The Gibson lab had a blast at the Southeastern Population Ecology and Evolutionary Genetics Conference at Clemson this weekend! Big congratulations to Emily and Anna for presenting awesome posters on their work.
The Gibson lab achieved Gold Level Certification as part of UVA’s Green Lab’s Sustainability Program!! We’re one of only four labs on campus to have achieved Gold, the highest level of the program. Thanks in particular to our Green Leader Anne Janisch for spearheading this effort!
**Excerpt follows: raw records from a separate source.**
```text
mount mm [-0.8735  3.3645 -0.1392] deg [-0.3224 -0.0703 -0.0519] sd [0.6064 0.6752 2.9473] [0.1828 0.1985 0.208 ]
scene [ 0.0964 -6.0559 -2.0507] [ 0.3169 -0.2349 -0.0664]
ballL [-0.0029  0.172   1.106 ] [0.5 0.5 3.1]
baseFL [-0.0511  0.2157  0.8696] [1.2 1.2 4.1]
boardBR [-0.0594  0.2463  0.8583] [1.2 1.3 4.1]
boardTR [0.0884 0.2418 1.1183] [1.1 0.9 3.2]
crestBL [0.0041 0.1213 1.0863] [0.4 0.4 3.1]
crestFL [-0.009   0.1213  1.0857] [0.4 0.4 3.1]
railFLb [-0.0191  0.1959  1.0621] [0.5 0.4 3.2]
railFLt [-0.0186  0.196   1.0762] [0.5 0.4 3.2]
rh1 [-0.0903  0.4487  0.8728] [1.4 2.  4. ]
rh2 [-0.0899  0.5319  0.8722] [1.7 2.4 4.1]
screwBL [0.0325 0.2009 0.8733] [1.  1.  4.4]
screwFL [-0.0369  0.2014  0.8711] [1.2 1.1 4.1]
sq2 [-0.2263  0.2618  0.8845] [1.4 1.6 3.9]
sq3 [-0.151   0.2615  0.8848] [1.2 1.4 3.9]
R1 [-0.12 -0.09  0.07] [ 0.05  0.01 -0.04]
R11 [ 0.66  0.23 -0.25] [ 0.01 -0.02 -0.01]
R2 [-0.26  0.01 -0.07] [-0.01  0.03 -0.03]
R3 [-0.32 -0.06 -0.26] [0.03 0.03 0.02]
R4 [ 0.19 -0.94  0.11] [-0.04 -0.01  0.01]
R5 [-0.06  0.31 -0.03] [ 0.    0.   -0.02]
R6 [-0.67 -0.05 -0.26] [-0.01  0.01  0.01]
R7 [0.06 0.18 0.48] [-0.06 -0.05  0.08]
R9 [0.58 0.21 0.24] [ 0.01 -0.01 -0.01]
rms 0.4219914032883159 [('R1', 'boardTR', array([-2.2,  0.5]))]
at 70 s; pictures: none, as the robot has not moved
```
3rd-year undergraduate and media queen Emily Tillet was featured in a recent video ad for the University of Virginia, “a place of near-infinite possibility!” Look for her at second 51.
2nd-year undergraduate Sophie Wong was featured in UVA Today! Sophie has contributed to an awesome science and outreach project on the role of bison in prairie restoration in South Dakota. The project is led by a a team of undergraduates and Global Development Studies professor David Edmunds. Read more here: https://news.virginia.edu/content/where-bison-roam-native-plants-may-flourish
Simran got accepted to the Population Biology of Infectious Diseases REU program at the University of Georgia http://reu.ecology.uga.edu/ – congratulations Simran! Then she’s headed off to study abroad in Salamanca. So many exciting moves!
Anna Nguyen has received a Schwager Scholarship from UVA to continue research in the lab this summer. Congratulations Anna!! We’re pumped you can keep hanging out with us this summer.
The Gibson lab placed 353rd in March Mammal Madness, after correctly predicting the final battle between Wargoose and Tiger!! (To clarify: there were 2511 entries, so this puts us in the top 14%).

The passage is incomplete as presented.